Unsolved Murders: The Lizzie Borden Story
Just The Ax, Ma'am
Just before midday on August 4, 1892, Andrew J. Borden, a wealthy businessman, was found murdered in the parlor of his home in Fall River, Massachusetts. Having been struck eleven times with a heavy, sharp edged weapon, his face was virtually unrecognizable. Abby Borden, his wife, was subsequently found dead in a bedroom upstairs. She had received nineteen blows from presumably the same weapon. The following week, Lizzie Borden, Andrew's younger daughter, was arrested and charged with both murders. In a time in which women were perceived as the "weaker" sex, and female murderers were almost unheard of, the trial of Lizzie Borden became a media sensation, and its macabre legacy lives on to this day.
On the morning of the murders, Andrew had gone to town on business. John Morse, Abby's brother, had dropped by unexpectedly the night before, but also went into town to see his niece. So alone in the house were left Abby, Lizzie, and Bridget Sullivan, the maid. Abby instructed Bridget to clean the windows of the home, which was a large undertaking. Andrew returned to the home shortly after 10:30 a.m., and lay down to take a nap. Within an hour of Andrew's arrival back home, Lizzie told Bridget to summon the family doctor, Dr. Bowen, and that "Father's dead! Somebody came in and killed him!"
But those are really the only relatively solid facts of the matter. Very little would come to be known with certainty in the case, as witnesses at the trial would come to contradict each other and even themselves. The murder weapon remains a mystery, as well as how the murderer was able to commit the crime and get away without being covered in blood. There was one theory at the time that the killer committed the murders while naked, and simply took a bath afterwards. This added to the already sensationalist nature of the trial.
The Pesky Problem Of Evidence
Soon after the murders, an ax was found by police in the basement of the Borden home, which the prosecution claimed as the murder weapon. Most of the handle was missing, however, and the ax was clean. The handle had been broken off and burned to destroy blood evidence, claimed the prosecution. But Michael Mullaly, a police officer, later testified that the ax head had been found next to the ax shaft, which cast serious doubt on the prosecution's assertion that the handle had been burned. To add to the confusion, Deputy Marshall John Fleet contradicted Mullaly's testimony, saying that he never saw an ax shaft to begin with. Later, a forensics expert would testify that there was not enough time after the murders for the ax head to have been cleaned of blood.
So, with the murder weapon in doubt, another problem was that the crime scene was much less bloody than one would expect. And, with such a violent murder, one would expect the murderer's clothes to be spattered in blood. Conveniently, a few days after the murders, Lizzie claimed to have spilled paint on one of her light blue dresses, and burned it. These consequences would seem to point heavily to Lizzie as the killer, but the problem was that none of the witnesses could agree on which dress Lizzie had worn that day.
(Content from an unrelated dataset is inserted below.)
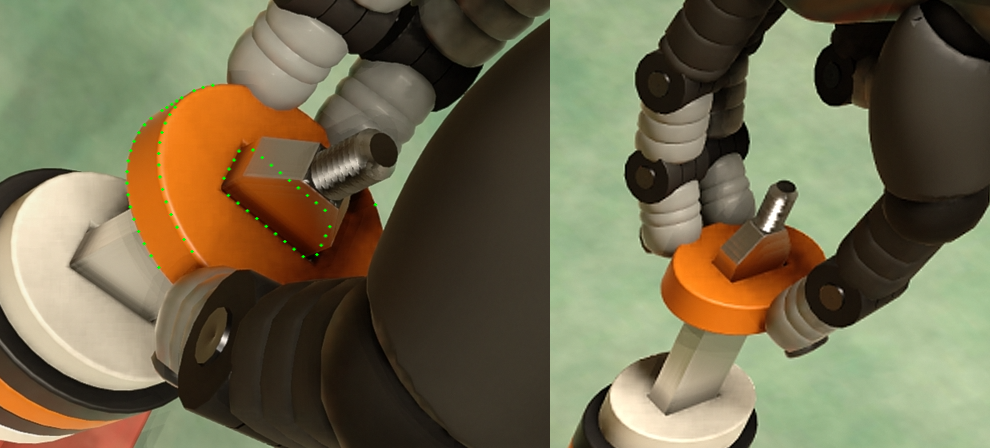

Add to this the fact that Lizzie was menstruating on the day of the killings, and as police searched the house, they had ignored several bloody rags that Lizzie had carried down from her chamber. Keep in mind this was the Victorian Age, and the gentlemanly manners of the officers apparently outweighed accurate police investigation. In addition, the maid, Bridget, was given no attention by police when she carried a "bundle" to the exterior of the house. Also, just after the bodies were found, Bridget had been sent to get the doctor and police, which would have given her enough time to dispose of bloody clothes.
With the evidence and witness testimonies in a shambles, maybe motive can shed some light on the scenario, right? Well, it turns out that one could find any number of reasons why someone might want to kill Andrew Borden. He was one of the wealthiest men in town, and also one of the most unpopular. He was extremely frugal and made a lot of enemies during his rise to become the head of one of the largest banks in town and the owner of a substantial amount of land. Some speculate that Andrew and Abby were killed as an act of revenge for one of Andrew's shady business deals.
Some speculate that it may have been an intruder. Andrew Borden had a lot of money, and he had no plans of sharing it with anyone else, not even blood relatives. Some even suspected John Borden, who was Andrew's illegitimate son, and who was known to be violent.
Others say that Bridget, the maid, did it, and got rid of the bloody evidence while performing her duties as housekeeper. But what would her motive be? She could have been disgruntled with the miserly ways of Andrew Borden, or maybe the fact that she had been told by Abby to wash all of the windows of the house on a sweltering day was the final straw.
Most people believe Lizzie was the murderer. It was said that Andrew Borden was in plans to change his will, giving Lizzie a tiny amount compared to Abby (Lizzie's step-mother) and her family. Abby was always closer to her own family than to her step-daughters, Lizzie and Emma Borden. Some suggest that even if Lizzie didn't do it herself, that she may have known about it but kept her knowledge a secret, not being particularly upset over the murders of two people that she loathed. Those who insist that Lizzie was the killer say that she did, in fact, burn the bloody dress, or covered it with rags. The prosecution stated that she was angry with her family about the money, and that she was stricken with petit mal epileptic seizures while on her menstrual periods, in which she became entranced in a dream-like state and acted without thinking clearly. There was even a jump-rope rhyme invented, which got the number of blows wrong, but is pretty chilling nonetheless:
Lizzie Borden took an ax,
And gave her mother forty whacks;
When she saw what she had done,
She gave her father forty-one.
On her deathbed, Bridget confessed to her sister that she had altered her testimony during the trial to protect Lizzie. So it would seem that Lizzie did it, and that Bridget kept quiet about it, perhaps wanting a cash reward or out of fear or pity.
Lizzie Borden was found not guilty of the murder charges and, though alienated from her neighbors, continued to live in Fall River until she died in 1927.